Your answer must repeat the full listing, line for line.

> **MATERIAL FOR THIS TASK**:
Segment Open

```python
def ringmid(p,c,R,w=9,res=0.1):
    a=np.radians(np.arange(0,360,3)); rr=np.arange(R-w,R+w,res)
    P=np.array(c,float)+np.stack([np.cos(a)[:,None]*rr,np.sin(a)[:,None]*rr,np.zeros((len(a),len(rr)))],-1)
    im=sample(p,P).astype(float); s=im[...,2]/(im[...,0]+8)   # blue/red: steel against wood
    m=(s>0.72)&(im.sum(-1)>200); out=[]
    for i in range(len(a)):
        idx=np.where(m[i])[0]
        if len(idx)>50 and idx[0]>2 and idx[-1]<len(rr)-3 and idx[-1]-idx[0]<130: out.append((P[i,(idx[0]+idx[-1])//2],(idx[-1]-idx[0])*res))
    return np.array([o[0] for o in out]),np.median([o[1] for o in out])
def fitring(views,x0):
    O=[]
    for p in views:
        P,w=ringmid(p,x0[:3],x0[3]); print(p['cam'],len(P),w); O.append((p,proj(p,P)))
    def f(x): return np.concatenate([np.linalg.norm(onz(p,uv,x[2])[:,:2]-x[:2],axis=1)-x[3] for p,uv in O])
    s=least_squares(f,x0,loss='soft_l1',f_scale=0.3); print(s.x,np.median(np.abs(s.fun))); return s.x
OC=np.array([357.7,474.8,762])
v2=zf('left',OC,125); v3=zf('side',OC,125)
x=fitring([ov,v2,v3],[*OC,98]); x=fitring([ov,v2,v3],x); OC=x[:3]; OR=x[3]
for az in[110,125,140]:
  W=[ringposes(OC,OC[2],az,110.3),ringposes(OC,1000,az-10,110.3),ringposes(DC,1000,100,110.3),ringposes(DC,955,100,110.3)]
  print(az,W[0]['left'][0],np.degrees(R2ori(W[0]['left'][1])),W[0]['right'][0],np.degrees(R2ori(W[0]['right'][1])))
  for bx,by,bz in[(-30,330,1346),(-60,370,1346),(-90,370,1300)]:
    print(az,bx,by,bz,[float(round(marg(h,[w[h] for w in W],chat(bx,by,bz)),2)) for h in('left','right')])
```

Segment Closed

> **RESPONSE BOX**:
```python
def ringmid(p,c,R,w=9,res=0.1):
    a=np.radians(np.arange(0,360,3)); rr=np.arange(R-w,R+w,res)
    P=np.array(c,float)+np.stack([np.cos(a)[:,None]*rr,np.sin(a)[:,None]*rr,np.zeros((len(a),len(rr)))],-1)
    im=sample(p,P).astype(float); s=im[...,2]/(im[...,0]+8)   # blue/red: steel against wood
    m=(s>0.72)&(im.sum(-1)>200); out=[]
    for i in range(len(a)):
        idx=np.where(m[i])[0]
        if len(idx)>50 and idx[0]>2 and idx[-1]<len(rr)-3 and idx[-1]-idx[0]<130: out.append((P[i,(idx[0]+idx[-1])//2],(idx[-1]-idx[0])*res))
    return np.array([o[0] for o in out]),np.median([o[1] for o in out])
def fitring(views,x0):
    O=[]
    for p in views:
        P,w=ringmid(p,x0[:3],x0[3]); print(p['cam'],len(P),w); O.append((p,proj(p,P)))
    def f(x): return np.concatenate([np.linalg.norm(onz(p,uv,x[2])[:,:2]-x[:2],axis=1)-x[3] for p,uv in O])
    s=least_squares(f,x0,loss='soft_l1',f_scale=0.3); print(s.x,np.median(np.abs(s.fun))); return s.x
OC=np.array([357.7,474.8,762])
v2=zf('left',OC,125); v3=zf('side',OC,125)
x=fitring([ov,v2,v3],[*OC,98]); x=fitring([ov,v2,v3],x); OC=x[:3]; OR=x[3]
for az in[110,125,140]:
  W=[ringposes(OC,OC[2],az,110.3),ringposes(OC,1000,az-10,110.3),ringposes(DC,1000,100,110.3),ringposes(DC,955,100,110.3)]
  print(az,W[0]['left'][0],np.degrees(R2ori(W[0]['left'][1])),W[0]['right'][0],np.degrees(R2ori(W[0]['right'][1])))
  for bx,by,bz in[(-30,330,1346),(-60,370,1346),(-90,370,1300)]:
    print(az,bx,by,bz,[float(round(marg(h,[w[h] for w in W],chat(bx,by,bz)),2)) for h in('left','right')])
```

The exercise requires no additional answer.